Using eigen decomposition and sequence-based representation to extract movement patterns from contextualized tracking data

Vanessa Brum-Bastos1, Jed Long2, and Urška Demšar1 Vanessa Brum-Bastos et al.
  • 1School of Geography and Sustainable Development, University of St Andrews, UK
  • 2Department of Geography and Environment, Western University, Canada

Keywords: movement analytics, sequence-based representation, eigen decomposition

Abstract. State sequences are a new paradigm to encode and represent contextualised movement data. A state sequence is a temporal succession of characters representing categorical states of the moving entity or its surrounding environment. Eigen decomposition, a principal components analysis method, is an option to reduce and find patterns in such multi-dimensional categorical data through dimensionality reduction. Recurrent patterns can be found by identifying the most relevant eigenbehaviours, which are a set of vectors that characterize the variation in the behaviour of an entity during a time period. Dimensionality reduction techniques have so far not been widely used in movement analytics and in this paper we demonstrate how they could help analyse responses of a moving entity to the dynamic environmental conditions.
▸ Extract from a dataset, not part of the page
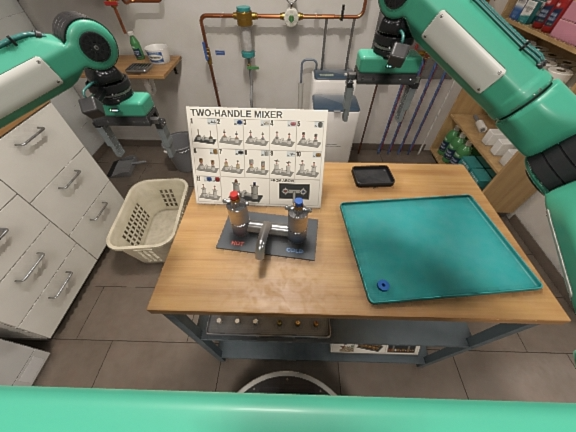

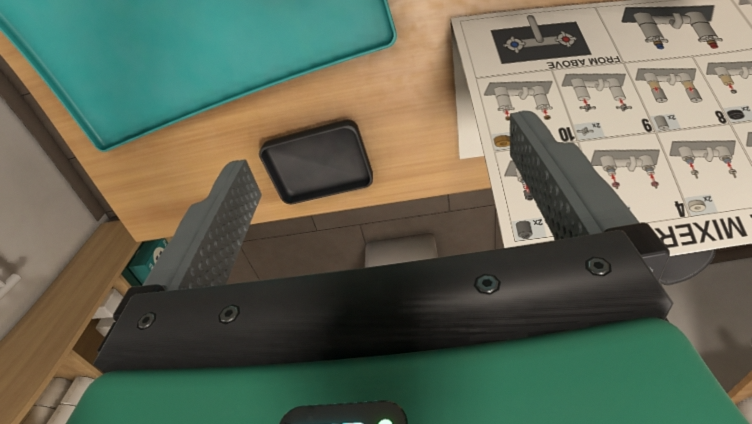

Specifically, we use sequence-based representation and eigen decomposition to investigate movement patterns of maned wolves (Chrysocyon brachyurus) in relation to vegetation vigour in their habitat. We use a set of GPS-trajectories from a group of maned wolves to which we link multi-source NDVI data as a proxy for the state of vegetation. We find that eigenbehaviours can identify patterns in the wolves’ responses to dynamic environmental conditions that align with the current literature on the species. Our research highlights the potential for dimensionality reduction and sequence-based methods to identify patterns in large tracking databases linked to contextual data.